Irwin v. Askew

Decision Date17 March 1885
Citation74 Ga. 581
PartiesIRWIN v. ASKEW.
CourtGeorgia Supreme Court

February Term, 1885.

1. By written agreement, a vendor of land obligated himself to make title thereto to his vendee on payment by the latter of a certain sum of money; time was made of the essence of the contract, and it was stipulated that unless the purchaser paid punctually at the date of the maturity of each installment, then he should hold as the tenant of the vendor:

Held, that the agreement contemplated the putting of the purchaser in possession.

2. If a vendor of land agreed to put his vendee in possession thereof, and the latter made arrangements to cultivate it but the vendor failed to put him in possession, and the vendee failed to get possession because it was held by another, and the vendor stated to the vendee that he must make other arrangements, the case was not within the principle of damnum absque injuria, but the vendee would be entitled to nominal damages, at least, although no money had been paid on the contract of purchase, and although the vendor may have acted in good faith, and may have thought that he could carry out the contract at the time when he made it.

3. The measure of damages in such a case would be the difference between the price agreed to be paid and the value of the land when the contract was broken by the refusal of the vendor to comply with it.

4. When a contract for the sale of land and the putting of the purchaser in possession was broken by the vendor saying to the purchaser that he could not comply with its terms, tender of the purchase money was unnecessary

5. The evidence was sufficient to support the verdict.

Contracts. Bond for Titles. Vendor and Purchaser. Damages. Words and Phrases. Before Judge HAMMOND. Clayton Superior Court. September Term, 1884.

To the report contained in the decision, it is only necessary to add the following: The contract of sale on which this suit was based stated that Irwin had contracted to sell to Askew certain described land for $700.00, of which $350.00 was to be paid January 1, 1883, and $350.00 January 1, 1884. The condition was as follows:

" Now, if the said John T. Askew well and truly pays the sums above mentioned, at the time they become due, then I bind myself, my executors and administrators, to make good and sufficient title to the above described land; but on failure of said John T. Askew to make said payment at the times specified in this contract, time being of the essence of this contract, then this agreement to be void, and said John T. Askew is to be and become my tenant on said land."

For breach of this contract the action was brought.

The jury found for the plaintiff $150.00. Defendant moved for a new trial, on the following among other grounds:

(1.) Because the verdict was contrary to law and evidence.

(2.) Because the court refused to charged as follows: " Suppression of a fact material to be known, and which the party is under an obligation to communicate, constitutes fraud. The obligation to communicate may arise from the confidential relation of the parties or from the particular circumstances of the case.

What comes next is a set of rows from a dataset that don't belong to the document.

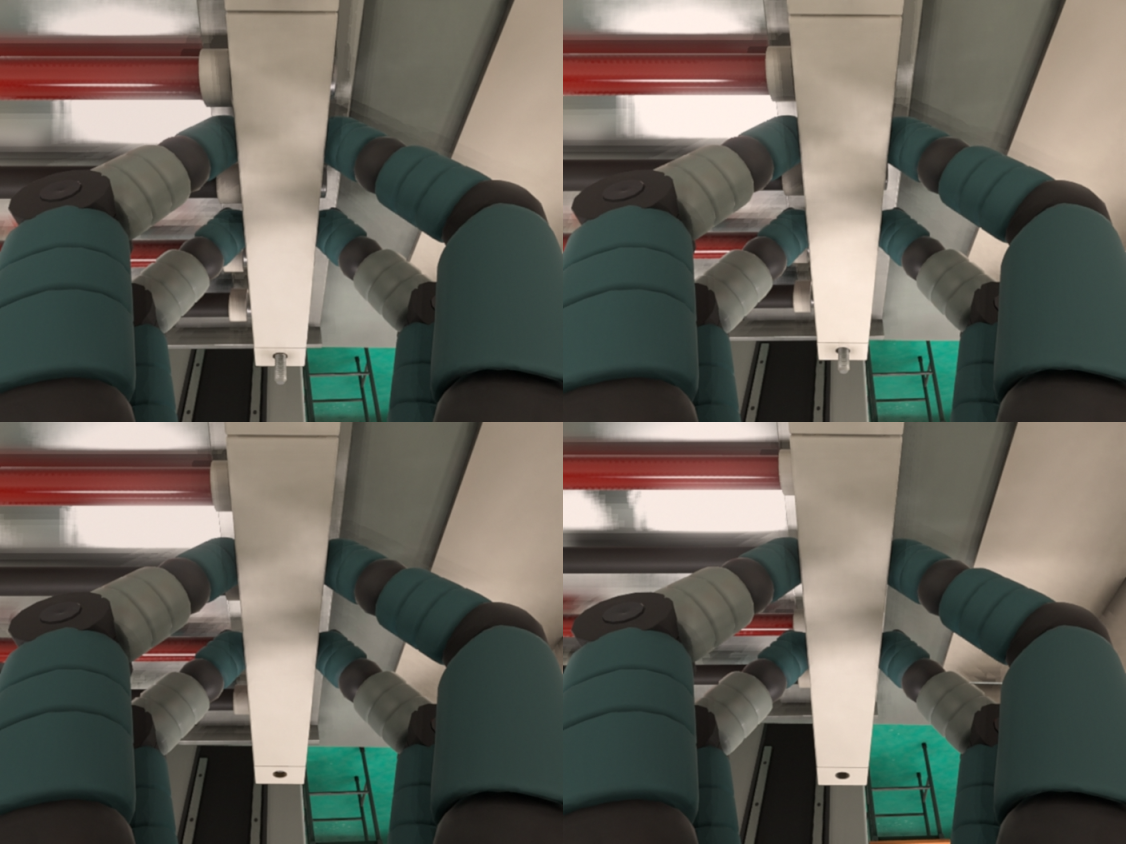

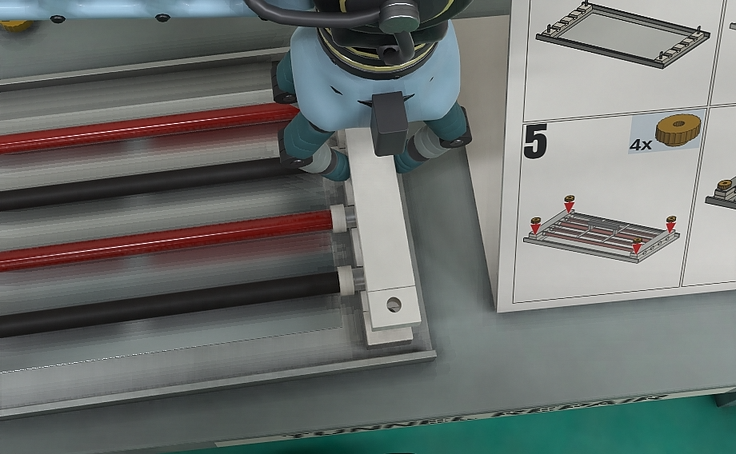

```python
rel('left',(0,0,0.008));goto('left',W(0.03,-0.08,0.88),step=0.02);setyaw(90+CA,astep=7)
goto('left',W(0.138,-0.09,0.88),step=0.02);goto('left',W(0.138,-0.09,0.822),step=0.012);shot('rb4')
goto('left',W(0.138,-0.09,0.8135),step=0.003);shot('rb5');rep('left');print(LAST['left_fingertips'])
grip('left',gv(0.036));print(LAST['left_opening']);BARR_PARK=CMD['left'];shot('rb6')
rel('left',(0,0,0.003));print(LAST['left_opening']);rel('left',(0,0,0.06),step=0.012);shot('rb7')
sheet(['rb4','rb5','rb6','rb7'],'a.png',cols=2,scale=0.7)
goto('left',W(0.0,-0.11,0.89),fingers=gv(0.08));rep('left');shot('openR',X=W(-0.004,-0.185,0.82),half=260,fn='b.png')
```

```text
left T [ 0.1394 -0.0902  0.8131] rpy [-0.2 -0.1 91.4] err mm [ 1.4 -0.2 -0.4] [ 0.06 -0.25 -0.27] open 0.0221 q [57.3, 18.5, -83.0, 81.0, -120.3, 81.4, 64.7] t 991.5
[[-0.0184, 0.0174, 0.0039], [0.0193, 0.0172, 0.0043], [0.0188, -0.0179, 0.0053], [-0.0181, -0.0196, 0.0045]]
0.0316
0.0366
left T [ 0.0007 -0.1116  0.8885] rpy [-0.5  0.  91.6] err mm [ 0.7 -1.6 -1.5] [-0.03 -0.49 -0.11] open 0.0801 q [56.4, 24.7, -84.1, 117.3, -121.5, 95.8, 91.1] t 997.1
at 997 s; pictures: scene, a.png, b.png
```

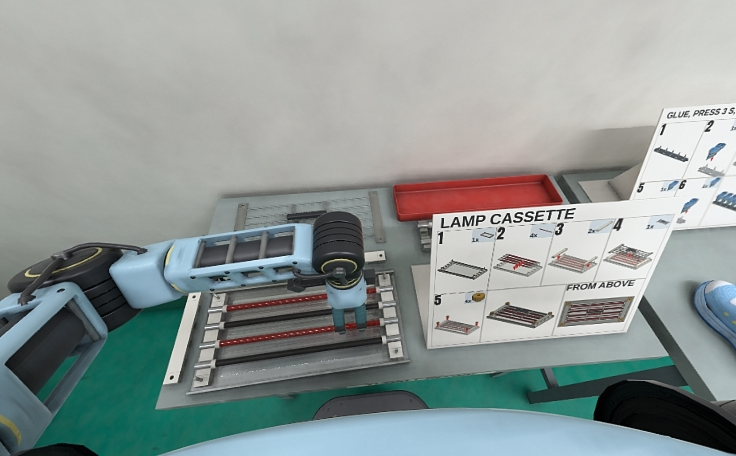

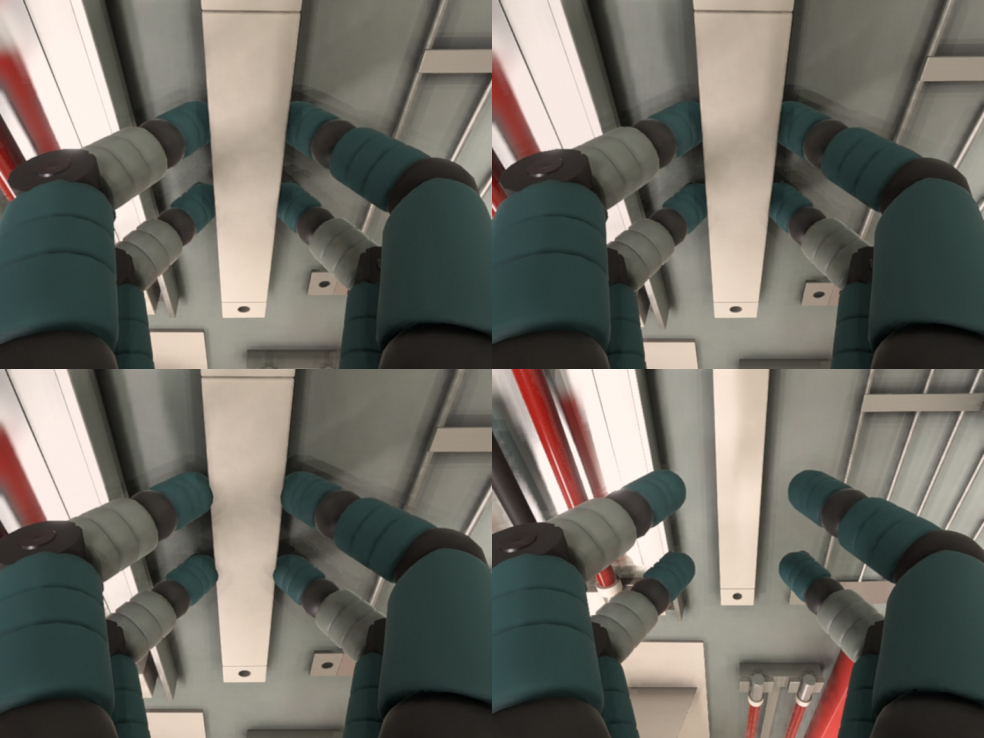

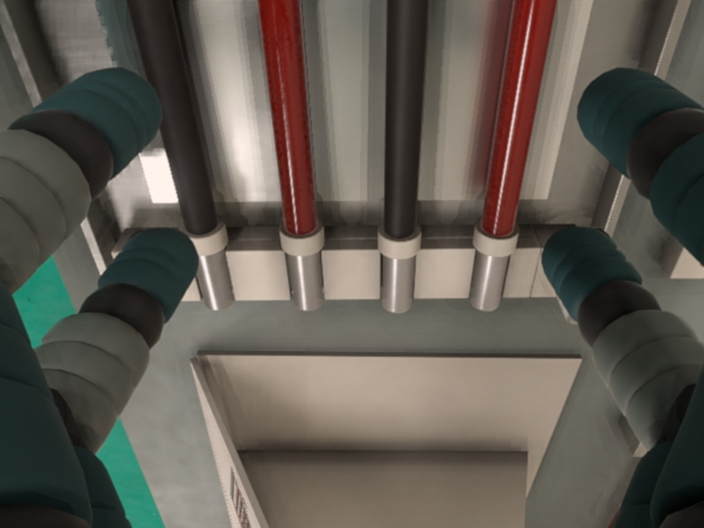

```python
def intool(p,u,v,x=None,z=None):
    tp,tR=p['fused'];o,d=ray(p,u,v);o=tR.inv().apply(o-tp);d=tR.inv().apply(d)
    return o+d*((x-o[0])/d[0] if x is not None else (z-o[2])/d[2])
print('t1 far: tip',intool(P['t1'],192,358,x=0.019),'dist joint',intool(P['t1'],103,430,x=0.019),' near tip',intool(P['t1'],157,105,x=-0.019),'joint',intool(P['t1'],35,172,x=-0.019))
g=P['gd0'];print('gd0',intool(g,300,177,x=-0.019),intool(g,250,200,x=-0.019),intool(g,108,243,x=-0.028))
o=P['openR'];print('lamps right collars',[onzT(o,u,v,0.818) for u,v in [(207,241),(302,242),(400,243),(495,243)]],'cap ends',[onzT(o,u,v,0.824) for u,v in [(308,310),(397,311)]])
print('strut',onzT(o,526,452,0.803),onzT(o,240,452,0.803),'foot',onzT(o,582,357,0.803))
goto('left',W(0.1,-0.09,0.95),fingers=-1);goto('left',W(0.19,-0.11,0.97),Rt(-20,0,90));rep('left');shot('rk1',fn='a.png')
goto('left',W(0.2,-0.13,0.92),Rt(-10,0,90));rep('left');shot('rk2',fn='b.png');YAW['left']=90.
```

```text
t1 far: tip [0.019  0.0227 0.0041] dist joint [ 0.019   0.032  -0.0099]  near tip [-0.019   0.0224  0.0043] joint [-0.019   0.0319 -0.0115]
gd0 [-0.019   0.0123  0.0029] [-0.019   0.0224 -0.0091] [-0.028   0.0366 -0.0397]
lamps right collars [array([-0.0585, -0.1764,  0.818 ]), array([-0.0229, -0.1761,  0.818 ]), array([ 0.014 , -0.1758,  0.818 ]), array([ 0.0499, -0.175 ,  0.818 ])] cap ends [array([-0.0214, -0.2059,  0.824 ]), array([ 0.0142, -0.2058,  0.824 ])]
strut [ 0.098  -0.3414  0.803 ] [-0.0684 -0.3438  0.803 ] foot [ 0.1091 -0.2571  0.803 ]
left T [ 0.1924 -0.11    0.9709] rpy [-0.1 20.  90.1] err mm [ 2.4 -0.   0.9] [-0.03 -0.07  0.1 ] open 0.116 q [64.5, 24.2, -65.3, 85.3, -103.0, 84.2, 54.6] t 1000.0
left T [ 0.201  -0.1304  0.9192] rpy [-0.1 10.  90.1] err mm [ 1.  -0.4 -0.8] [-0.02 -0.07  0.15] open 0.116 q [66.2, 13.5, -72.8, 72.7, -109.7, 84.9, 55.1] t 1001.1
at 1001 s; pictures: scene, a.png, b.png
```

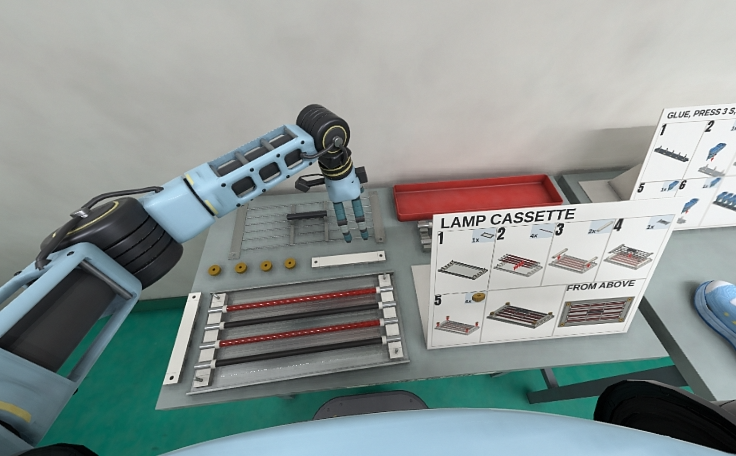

If you believe from the evidence that plaintiff made the contract with defendant when he knew that another was in possession who would not give up the land, and if you believe that defendant did not know this fact, and that he would not have entered into the contract had he known such fact, and if you believe that the circumstances surrounding the transaction were such as required plaintiff to impart to defendant the information he had about such possession of another, and if you believe he did not impart such information, then you would be authorized to find that the contract was fraudulently obtained, and you should find for defendant."

(3.) Because the court refused to charged as follows: " If you believe from the evidence that defendant acted in good faith in the sale of the land to plaintiff, and that he failed to put plaintiff in possession because of his inability to put another out of possession, and if you believe that he really believed at the time he sold that he could give plaintiff possession, and if plaintiff paid nothing on the purchase nor expended any money on the faith of it, then plaintiff would not be entitled to recover."

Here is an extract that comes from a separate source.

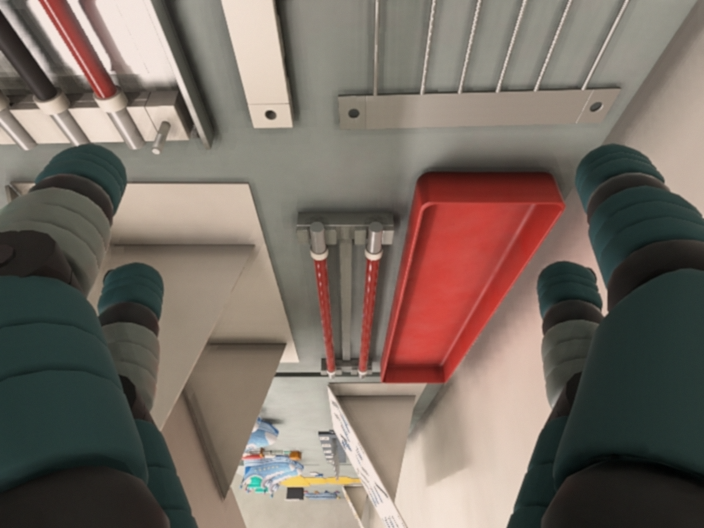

(4.) Because the court ruled that evidence of the good faith of defendant could not be submitted to the jury, as such evidence could not affect the finding.

(5.) Because the court charged as follows: " It (the contract) says nothing directly as to when the plaintiff was to have possession, but evidently contemplates that he was to have possession under it at some time, because it says that Askew was to become the tenant of Irwin on the land upon any failure to make payment according to the terms of the contract."

(6.) Because the court erred in the following charge: " In any event, if there was a breach of the contract by the defendant, the plaintiff would be entitled to recover nominal damages; that is, some small amount, such as a dollar or...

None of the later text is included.